More patient care is being done outside the hospital, and Michael Dowling sees that trend as a window into the not-too-distant future.

Dowling, the president and CEO of Northwell Health, told Chief Healthcare Executive® in a recent interview that in the coming years, “Most care will not be in the hospital.”

Today, 46% of Northwell Health’s patient care business is done in the hospital, he says. The rest of it is provided in outpatient settings, ambulatory surgical centers or in the home.

‘Hospitals will be very, very important, but they'll be very important for the sickest of the sick,” he says. “Everything else will be outpatient.

“It’s not a hospital business,” he adds. “Hospitals are one link in the continuum of care. You've got primary care, you’ve got home care, you’ve got ambulatory care, you’ve got hospital care, and you've got post acute care. Hospitals are one link in the chain. You’ve got to look upon it as all the pieces of the chain.”

(See part of our conversation with Northwell Health CEO Michael Dowling in this video. The story continues below.)

Eventually, he sees hospitals as focusing largely on intensive care or taking care of chronically ill patients. More orthopedic surgery is heading to the outpatient area, he says.

Many cardiac interventions are also going to be done on an outpatient basis more frequently, Dowling says, adding that, “the quality is there and the science is there.”

“So hospitals will change, but so will everything else,” he says. “But hospitals will not disappear. They will become very important for those that have to be there.

“Hospitals are great places to be if you have to be there but not great places to be if you shouldn't be there,” he says. “For those that shouldn't be there, you provide alternatives.”

When asked if that presents a challenge for today’s healthcare leaders in planning for the future, Dowling says, “It's not a challenge, it's an opportunity.

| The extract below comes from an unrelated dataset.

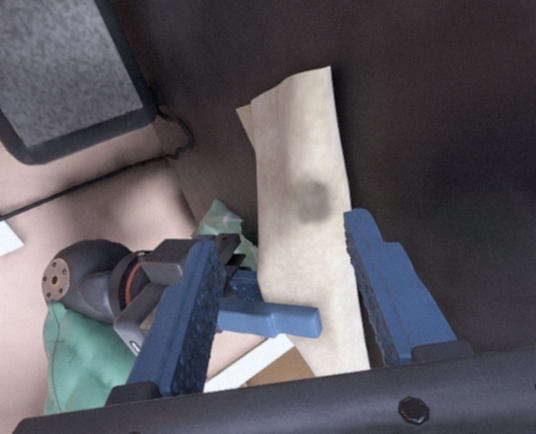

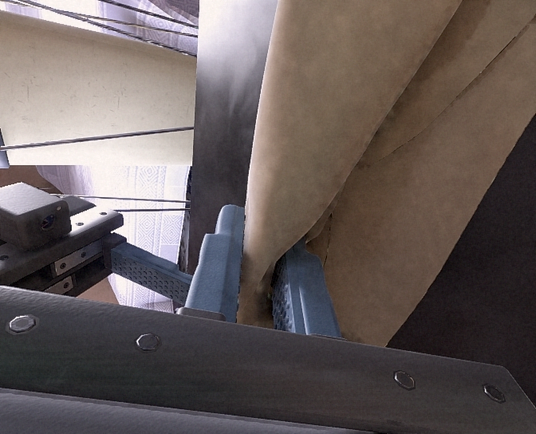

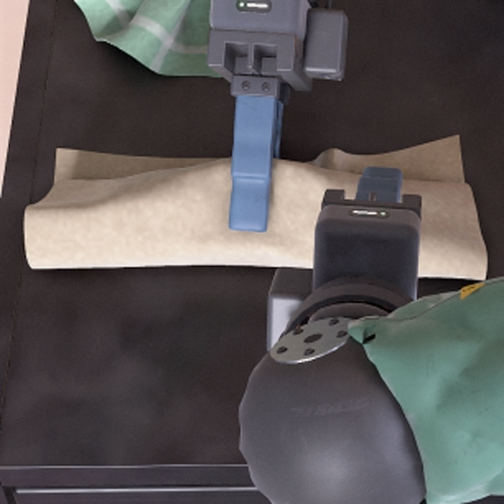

“Every challenge is an opportunity,” he says. “It's the opportunity to think differently, to think creatively, to think about where you should be 10 years from now.”

Dowling says leaders must create a hopeful vision for their organization, and he says looking at something difficult as a challenge becomes “more depression.”

“Every time you come up against something that is difficult, the question becomes: How do I use it as an opportunity to improve? A challenge is an opportunity to improve,” he says.

“And if you look at it that way, it's more positive and optimistic. It's exciting, it's not boring. I mean, boring would be having everything stay the same. And that would be boring.”

Dowling says he finds excitement in doing something different.

“You do your best work under pressure,” Dowling says. “And stress is not necessarily all bad for people. Good stress creates innovation.”